Last month the Parliamentary and Health Service Ombudsman published a report of investigations into unsafe discharge from hospital. In the report, nine patient stories were retold (anonymized) from a total of 221 complaints - an increase of over a third from the previous year - that the Ombudsman received regarding hospital discharge in 2014-15.
The report makes for extremely distressing reading, detailing four different issues that patients and their families experienced:
•Patients being discharged before they were clinically ready to leave hospital
•Patients not being assessed or consulted properly before their discharge
•Relatives and carers not being told their loved one had been discharged
•Patients being discharged with no home-care package in place or being kept in hospital due to poor co-ordination across services
In the foreword to the report, Dame Julie Mellor DBE, Chair and Ombudsman, Parliamentary and Health Service Ombudsman said:
"People told us how their loved one's traumatic experience of leaving hospital, including repeated emergency readmissions, added to their pain and grief. One woman captured the sentiment of many, saying she would be 'haunted for the rest of her life' by her mother's avoidable suffering before her death."
From my personal experiences during my father's 19 years with dementia, I would have to say that it was during his weeks in hospital, more than at any other time, when it felt like he was just another number, a problem for the NHS. Often it seemed like he was viewed as a body in a bed - a bed that was shunted from ward to ward, and a body that they mostly wanted to move out of that bed so it could be filled with another one.
Of course staying in hospital beyond when you clinically need to be there isn't recommended - or in other words being a 'hospital hostage' as one of my twitter followers described it - and in an ideal world everyone would experience a well-planned, timely discharge. I've written before about delayed discharge, otherwise known by that awful phrase 'bed blocking' in my blog post 'Dehumanisation in hospitals', but it's important to recognise that the opposite of this, when a person is discharged too early, can be equally serious:
"Mrs T died in her granddaughter's arms after being discharged too soon with severe stomach pain."
Turn the pages of the report and you will find many heartbreaking stories, including that of an 85-year-old woman with dementia who was sent home despite being unable to look after herself or get to the toilet, and a woman in her 80s who was discharged from hospital to an empty house, in a confused state with a catheter still inserted.
When talking about carers and relatives, the report detailed instances where they were not treated as partners in discharge planning:
"Four weeks after Mr Y was admitted, the hospital telephoned Mrs Y to inform her that he was medically fit and would be returning home that afternoon. Mrs Y said that she 'begged' the hospital not to discharge him, but was told that it 'needed the bed'."

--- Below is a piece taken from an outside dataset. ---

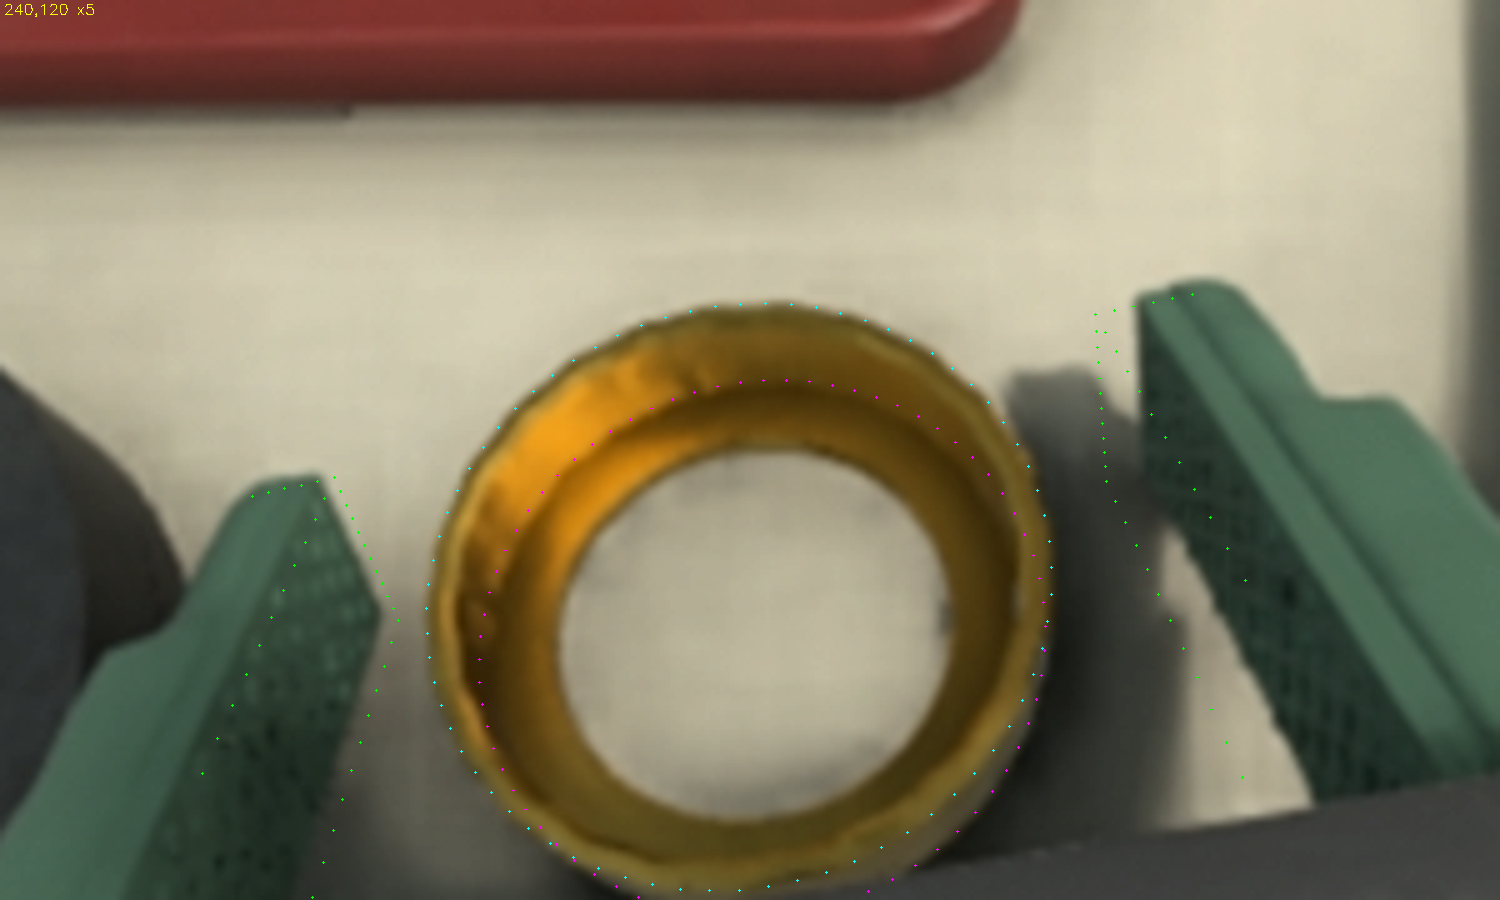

Mr Y went on to develop a significant pressure sore and was eventually moved to a nursing home where he died from heart failure.
In summing up, the Ombudsman noted that families and carers play an important role in their loved one's recovery process, and called upon hospitals to:
"Treat them (carers and relatives) as partners throughout the discharge planning process and don't treat their involvement as an afterthought."
Of course I appreciate that a report of this nature is always going to highlight the worst cases, after all the role of the Ombudsman is to deal with complaints that NHS trusts couldn't resolve, and that amongst the millions of people who use the NHS the majority will have far more positive experiences. Nevertheless, the report's conclusion shames us all:
"We found that while some people suffered because of avoidable clinical errors, the majority suffered because they did not have the support they needed despite being deemed medically ready to go home."
The point about people not having the support they needed really gets to the heart of the issue for me. Failing to support people in their own home, be that by supporting a family carer, having professional homecare, or providing appropriate technology and daily living aids - or indeed a combination of all three - is leading to poor outcomes for patients, families and the NHS.
My conclusion: Investment in social care, alongside more integrated, seamless working between health and social care, is of paramount importance if we are to ensure that reports like this aren't repeated in the future.